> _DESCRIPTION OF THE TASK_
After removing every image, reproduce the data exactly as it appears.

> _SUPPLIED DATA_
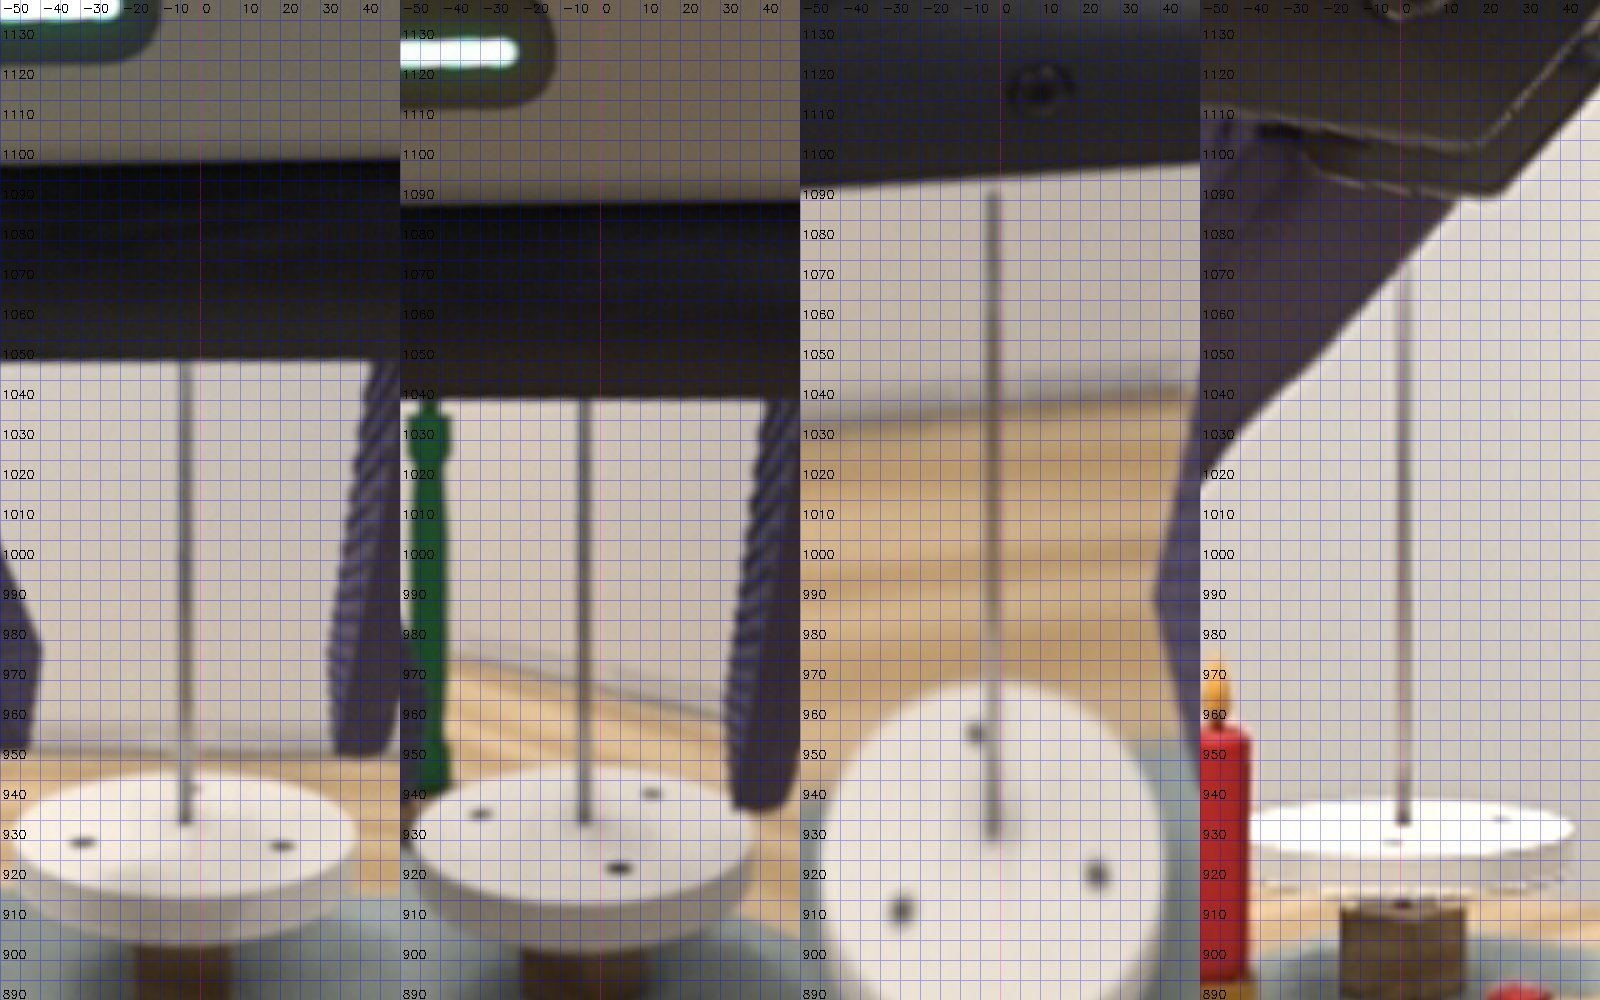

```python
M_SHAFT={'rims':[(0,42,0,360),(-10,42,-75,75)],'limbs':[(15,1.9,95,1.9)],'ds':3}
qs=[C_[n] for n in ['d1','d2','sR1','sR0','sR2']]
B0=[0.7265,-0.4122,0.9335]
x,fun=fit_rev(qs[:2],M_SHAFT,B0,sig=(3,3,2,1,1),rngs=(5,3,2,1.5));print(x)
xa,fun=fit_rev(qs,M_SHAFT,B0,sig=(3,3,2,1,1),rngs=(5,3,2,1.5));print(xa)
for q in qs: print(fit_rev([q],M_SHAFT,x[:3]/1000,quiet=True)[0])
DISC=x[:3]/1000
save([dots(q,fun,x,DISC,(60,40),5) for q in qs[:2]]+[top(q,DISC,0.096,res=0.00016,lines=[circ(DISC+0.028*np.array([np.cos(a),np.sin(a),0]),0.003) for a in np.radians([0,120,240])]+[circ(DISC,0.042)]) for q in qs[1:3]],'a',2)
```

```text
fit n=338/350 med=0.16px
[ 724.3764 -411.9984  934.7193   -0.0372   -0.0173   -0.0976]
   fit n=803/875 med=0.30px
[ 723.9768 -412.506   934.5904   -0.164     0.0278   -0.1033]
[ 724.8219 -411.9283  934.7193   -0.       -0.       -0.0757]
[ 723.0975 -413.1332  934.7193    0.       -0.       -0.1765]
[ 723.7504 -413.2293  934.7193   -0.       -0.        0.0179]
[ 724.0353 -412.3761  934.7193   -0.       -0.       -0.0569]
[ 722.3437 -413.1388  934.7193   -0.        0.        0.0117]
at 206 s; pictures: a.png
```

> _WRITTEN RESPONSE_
```python
M_SHAFT={'rims':[(0,42,0,360),(-10,42,-75,75)],'limbs':[(15,1.9,95,1.9)],'ds':3}
qs=[C_[n] for n in ['d1','d2','sR1','sR0','sR2']]
B0=[0.7265,-0.4122,0.9335]
x,fun=fit_rev(qs[:2],M_SHAFT,B0,sig=(3,3,2,1,1),rngs=(5,3,2,1.5));print(x)
xa,fun=fit_rev(qs,M_SHAFT,B0,sig=(3,3,2,1,1),rngs=(5,3,2,1.5));print(xa)
for q in qs: print(fit_rev([q],M_SHAFT,x[:3]/1000,quiet=True)[0])
DISC=x[:3]/1000
save([dots(q,fun,x,DISC,(60,40),5) for q in qs[:2]]+[top(q,DISC,0.096,res=0.00016,lines=[circ(DISC+0.028*np.array([np.cos(a),np.sin(a),0]),0.003) for a in np.radians([0,120,240])]+[circ(DISC,0.042)]) for q in qs[1:3]],'a',2)
```

```text
fit n=338/350 med=0.16px
[ 724.3764 -411.9984  934.7193   -0.0372   -0.0173   -0.0976]
   fit n=803/875 med=0.30px
[ 723.9768 -412.506   934.5904   -0.164     0.0278   -0.1033]
[ 724.8219 -411.9283  934.7193   -0.       -0.       -0.0757]
[ 723.0975 -413.1332  934.7193    0.       -0.       -0.1765]
[ 723.7504 -413.2293  934.7193   -0.       -0.        0.0179]
[ 724.0353 -412.3761  934.7193   -0.       -0.       -0.0569]
[ 722.3437 -413.1388  934.7193   -0.        0.        0.0117]
at 206 s; pictures: a.png
```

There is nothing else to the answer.